The steric constraint of this tetra methylation pushes the two alkene moieties even closer together. I won’t go into more details here, but pushing those two alkenes back and forth by changing the central ring has interesting effects on reaction rates.
The last hurdle is always to get the work published. And as I’ve said above, without funding, it’s particularly hard to get time and money to do that one last experiment that get’s it over the line. I’ve lost count of the number of rejections we’ve had on this over the years, both on this paper and a bunch or related work that still hasn’t found a home. But over the years, the negative and positive comments of reviewers have helped us along, so a big shout out to the often maligned reviewers, who are after all our peers and part of the chemistry community.

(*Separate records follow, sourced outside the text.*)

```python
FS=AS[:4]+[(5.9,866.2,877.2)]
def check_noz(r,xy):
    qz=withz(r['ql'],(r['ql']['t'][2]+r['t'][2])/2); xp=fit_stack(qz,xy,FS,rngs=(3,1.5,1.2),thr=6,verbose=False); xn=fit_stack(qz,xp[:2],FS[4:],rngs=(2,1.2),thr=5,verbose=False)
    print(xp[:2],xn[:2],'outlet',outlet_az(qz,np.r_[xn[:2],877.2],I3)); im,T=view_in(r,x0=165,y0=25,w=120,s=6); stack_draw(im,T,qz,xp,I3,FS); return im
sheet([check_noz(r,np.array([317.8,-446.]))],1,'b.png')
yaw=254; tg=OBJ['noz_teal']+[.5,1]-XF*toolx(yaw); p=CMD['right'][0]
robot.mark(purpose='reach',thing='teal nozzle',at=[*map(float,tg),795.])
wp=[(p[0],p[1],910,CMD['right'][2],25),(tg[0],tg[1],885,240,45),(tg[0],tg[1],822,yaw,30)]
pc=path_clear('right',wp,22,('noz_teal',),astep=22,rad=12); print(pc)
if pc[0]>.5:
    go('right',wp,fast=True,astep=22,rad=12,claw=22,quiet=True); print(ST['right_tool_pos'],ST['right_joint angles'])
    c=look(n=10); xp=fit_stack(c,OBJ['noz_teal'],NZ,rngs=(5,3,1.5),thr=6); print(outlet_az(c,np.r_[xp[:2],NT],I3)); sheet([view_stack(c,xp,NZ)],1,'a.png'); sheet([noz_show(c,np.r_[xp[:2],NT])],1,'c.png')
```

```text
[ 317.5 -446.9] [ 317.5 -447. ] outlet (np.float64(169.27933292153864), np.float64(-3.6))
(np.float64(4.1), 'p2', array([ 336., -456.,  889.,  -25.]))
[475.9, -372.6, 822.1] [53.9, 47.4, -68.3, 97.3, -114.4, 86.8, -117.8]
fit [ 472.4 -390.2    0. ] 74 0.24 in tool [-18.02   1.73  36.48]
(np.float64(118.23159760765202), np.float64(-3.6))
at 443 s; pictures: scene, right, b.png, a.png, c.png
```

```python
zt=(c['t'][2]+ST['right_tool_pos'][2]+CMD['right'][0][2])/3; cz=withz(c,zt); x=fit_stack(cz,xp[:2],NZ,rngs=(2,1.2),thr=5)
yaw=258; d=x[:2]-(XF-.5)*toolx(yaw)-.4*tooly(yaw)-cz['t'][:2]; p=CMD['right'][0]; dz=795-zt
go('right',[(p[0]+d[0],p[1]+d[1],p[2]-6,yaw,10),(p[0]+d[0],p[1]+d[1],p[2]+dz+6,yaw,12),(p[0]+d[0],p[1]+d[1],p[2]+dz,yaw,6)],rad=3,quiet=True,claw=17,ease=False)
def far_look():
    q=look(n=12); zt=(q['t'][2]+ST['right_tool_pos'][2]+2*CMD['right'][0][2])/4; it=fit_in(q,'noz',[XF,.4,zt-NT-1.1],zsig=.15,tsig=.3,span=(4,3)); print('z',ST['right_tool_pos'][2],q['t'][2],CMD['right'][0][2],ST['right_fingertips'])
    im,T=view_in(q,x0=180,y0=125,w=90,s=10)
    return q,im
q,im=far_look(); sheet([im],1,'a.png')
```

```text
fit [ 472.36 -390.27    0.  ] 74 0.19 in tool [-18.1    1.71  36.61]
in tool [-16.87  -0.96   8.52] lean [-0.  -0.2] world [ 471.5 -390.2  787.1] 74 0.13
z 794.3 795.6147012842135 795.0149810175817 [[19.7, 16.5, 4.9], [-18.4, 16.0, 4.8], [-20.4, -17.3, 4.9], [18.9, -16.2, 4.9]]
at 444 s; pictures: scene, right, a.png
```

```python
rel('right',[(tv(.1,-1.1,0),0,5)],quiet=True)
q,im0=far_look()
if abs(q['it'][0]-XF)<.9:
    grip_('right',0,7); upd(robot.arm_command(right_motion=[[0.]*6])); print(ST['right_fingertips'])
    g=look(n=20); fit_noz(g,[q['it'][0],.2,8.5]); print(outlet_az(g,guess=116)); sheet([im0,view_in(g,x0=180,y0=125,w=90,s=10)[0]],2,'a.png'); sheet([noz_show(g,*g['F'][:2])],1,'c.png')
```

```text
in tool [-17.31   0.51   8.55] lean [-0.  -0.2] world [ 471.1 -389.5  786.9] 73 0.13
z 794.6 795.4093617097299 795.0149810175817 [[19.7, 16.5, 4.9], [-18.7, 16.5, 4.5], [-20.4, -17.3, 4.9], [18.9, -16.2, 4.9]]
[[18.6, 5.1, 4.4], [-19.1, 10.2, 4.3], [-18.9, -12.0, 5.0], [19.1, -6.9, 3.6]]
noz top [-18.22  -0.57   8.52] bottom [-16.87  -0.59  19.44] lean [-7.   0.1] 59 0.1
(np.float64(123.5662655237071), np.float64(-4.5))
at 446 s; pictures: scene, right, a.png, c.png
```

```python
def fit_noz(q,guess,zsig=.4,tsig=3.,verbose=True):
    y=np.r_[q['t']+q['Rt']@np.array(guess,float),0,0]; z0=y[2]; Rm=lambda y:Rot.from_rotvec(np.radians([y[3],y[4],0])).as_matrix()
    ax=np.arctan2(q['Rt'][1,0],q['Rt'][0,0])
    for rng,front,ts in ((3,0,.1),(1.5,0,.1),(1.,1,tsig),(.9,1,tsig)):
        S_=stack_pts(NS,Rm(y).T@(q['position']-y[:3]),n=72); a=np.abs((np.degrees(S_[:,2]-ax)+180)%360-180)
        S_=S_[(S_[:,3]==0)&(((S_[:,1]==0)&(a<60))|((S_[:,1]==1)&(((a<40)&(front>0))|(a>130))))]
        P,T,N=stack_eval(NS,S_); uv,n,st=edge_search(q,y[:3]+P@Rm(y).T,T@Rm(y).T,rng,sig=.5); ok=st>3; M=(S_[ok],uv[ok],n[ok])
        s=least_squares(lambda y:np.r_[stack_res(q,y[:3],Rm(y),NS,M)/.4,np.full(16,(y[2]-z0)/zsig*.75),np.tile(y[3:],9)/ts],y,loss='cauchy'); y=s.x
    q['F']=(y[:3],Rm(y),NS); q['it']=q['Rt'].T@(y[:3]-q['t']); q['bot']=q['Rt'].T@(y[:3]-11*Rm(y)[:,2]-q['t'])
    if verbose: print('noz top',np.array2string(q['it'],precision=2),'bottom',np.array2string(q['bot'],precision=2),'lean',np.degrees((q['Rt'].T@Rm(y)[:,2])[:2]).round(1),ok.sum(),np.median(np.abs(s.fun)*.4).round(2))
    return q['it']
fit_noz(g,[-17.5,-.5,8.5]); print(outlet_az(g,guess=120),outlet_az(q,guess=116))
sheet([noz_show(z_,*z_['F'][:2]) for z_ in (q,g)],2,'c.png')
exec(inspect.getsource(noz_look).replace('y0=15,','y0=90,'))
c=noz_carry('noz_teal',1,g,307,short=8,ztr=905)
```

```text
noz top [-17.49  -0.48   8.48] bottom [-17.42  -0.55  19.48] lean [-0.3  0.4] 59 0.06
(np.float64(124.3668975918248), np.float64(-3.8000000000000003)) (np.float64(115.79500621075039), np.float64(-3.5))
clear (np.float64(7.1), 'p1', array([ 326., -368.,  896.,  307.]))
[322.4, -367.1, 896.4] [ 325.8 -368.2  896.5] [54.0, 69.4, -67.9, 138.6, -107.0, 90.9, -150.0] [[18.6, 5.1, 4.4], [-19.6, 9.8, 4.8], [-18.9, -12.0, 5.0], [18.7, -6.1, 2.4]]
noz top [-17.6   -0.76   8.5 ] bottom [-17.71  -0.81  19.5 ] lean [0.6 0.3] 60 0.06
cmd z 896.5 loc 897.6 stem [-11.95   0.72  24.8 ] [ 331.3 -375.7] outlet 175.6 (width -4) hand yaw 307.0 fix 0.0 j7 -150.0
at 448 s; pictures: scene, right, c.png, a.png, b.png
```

As many of you know my ill health has enforced my early retirement from the lab, so it has been additionally hard to get this work published. And the final push in this case came when a colleague Jeff Mak came on board with new ideas, perspectives, and importantly, a pair of lab hands. And with the support of my longtime boss Professor David Fairlie, we finally got this one done. There’s more to do, but for now I can look happily at those 5 beautiful crystal structures, and say yes! They’ve been set free.